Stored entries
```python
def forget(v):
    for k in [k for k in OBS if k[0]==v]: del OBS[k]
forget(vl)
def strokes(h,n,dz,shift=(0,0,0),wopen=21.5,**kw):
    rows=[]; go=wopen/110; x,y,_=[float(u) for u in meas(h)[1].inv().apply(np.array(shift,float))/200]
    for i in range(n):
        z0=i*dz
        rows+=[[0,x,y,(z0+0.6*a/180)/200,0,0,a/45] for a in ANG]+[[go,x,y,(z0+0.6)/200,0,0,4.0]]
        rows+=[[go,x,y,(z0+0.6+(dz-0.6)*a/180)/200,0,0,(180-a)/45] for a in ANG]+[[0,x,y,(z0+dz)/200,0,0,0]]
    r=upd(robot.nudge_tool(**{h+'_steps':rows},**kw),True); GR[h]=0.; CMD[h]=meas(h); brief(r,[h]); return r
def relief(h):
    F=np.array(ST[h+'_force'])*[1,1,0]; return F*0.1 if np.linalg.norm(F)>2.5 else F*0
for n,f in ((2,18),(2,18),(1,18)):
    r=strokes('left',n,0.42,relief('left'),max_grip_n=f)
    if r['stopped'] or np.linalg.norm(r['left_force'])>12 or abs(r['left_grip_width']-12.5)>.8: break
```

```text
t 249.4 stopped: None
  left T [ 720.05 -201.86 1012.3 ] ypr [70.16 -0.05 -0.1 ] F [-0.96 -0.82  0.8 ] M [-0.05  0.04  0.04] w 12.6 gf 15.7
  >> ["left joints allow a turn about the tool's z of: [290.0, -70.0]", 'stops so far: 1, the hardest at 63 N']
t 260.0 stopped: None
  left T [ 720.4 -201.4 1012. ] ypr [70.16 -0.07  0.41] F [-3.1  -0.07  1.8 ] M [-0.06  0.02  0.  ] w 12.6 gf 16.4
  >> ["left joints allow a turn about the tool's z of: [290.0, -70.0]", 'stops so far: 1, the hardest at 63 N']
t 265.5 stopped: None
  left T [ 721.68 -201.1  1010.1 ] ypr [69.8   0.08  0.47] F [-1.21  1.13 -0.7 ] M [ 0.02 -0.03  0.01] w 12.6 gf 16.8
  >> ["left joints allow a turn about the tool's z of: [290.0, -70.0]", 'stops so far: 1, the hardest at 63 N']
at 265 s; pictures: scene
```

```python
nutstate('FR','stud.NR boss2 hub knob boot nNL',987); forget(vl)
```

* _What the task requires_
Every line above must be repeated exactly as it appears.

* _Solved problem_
```python
def forget(v):
    for k in [k for k in OBS if k[0]==v]: del OBS[k]
forget(vl)
def strokes(h,n,dz,shift=(0,0,0),wopen=21.5,**kw):
    rows=[]; go=wopen/110; x,y,_=[float(u) for u in meas(h)[1].inv().apply(np.array(shift,float))/200]
    for i in range(n):
        z0=i*dz
        rows+=[[0,x,y,(z0+0.6*a/180)/200,0,0,a/45] for a in ANG]+[[go,x,y,(z0+0.6)/200,0,0,4.0]]
        rows+=[[go,x,y,(z0+0.6+(dz-0.6)*a/180)/200,0,0,(180-a)/45] for a in ANG]+[[0,x,y,(z0+dz)/200,0,0,0]]
    r=upd(robot.nudge_tool(**{h+'_steps':rows},**kw),True); GR[h]=0.; CMD[h]=meas(h); brief(r,[h]); return r
def relief(h):
    F=np.array(ST[h+'_force'])*[1,1,0]; return F*0.1 if np.linalg.norm(F)>2.5 else F*0
for n,f in ((2,18),(2,18),(1,18)):
    r=strokes('left',n,0.42,relief('left'),max_grip_n=f)
    if r['stopped'] or np.linalg.norm(r['left_force'])>12 or abs(r['left_grip_width']-12.5)>.8: break
```

```text
t 249.4 stopped: None
  left T [ 720.05 -201.86 1012.3 ] ypr [70.16 -0.05 -0.1 ] F [-0.96 -0.82  0.8 ] M [-0.05  0.04  0.04] w 12.6 gf 15.7
  >> ["left joints allow a turn about the tool's z of: [290.0, -70.0]", 'stops so far: 1, the hardest at 63 N']
t 260.0 stopped: None
  left T [ 720.4 -201.4 1012. ] ypr [70.16 -0.07  0.41] F [-3.1  -0.07  1.8 ] M [-0.06  0.02  0.  ] w 12.6 gf 16.4
  >> ["left joints allow a turn about the tool's z of: [290.0, -70.0]", 'stops so far: 1, the hardest at 63 N']
t 265.5 stopped: None
  left T [ 721.68 -201.1  1010.1 ] ypr [69.8   0.08  0.47] F [-1.21  1.13 -0.7 ] M [ 0.02 -0.03  0.01] w 12.6 gf 16.8
  >> ["left joints allow a turn about the tool's z of: [290.0, -70.0]", 'stops so far: 1, the hardest at 63 N']
at 265 s; pictures: scene
```

```python
nutstate('FR','stud.NR boss2 hub knob boot nNL',987); forget(vl)
```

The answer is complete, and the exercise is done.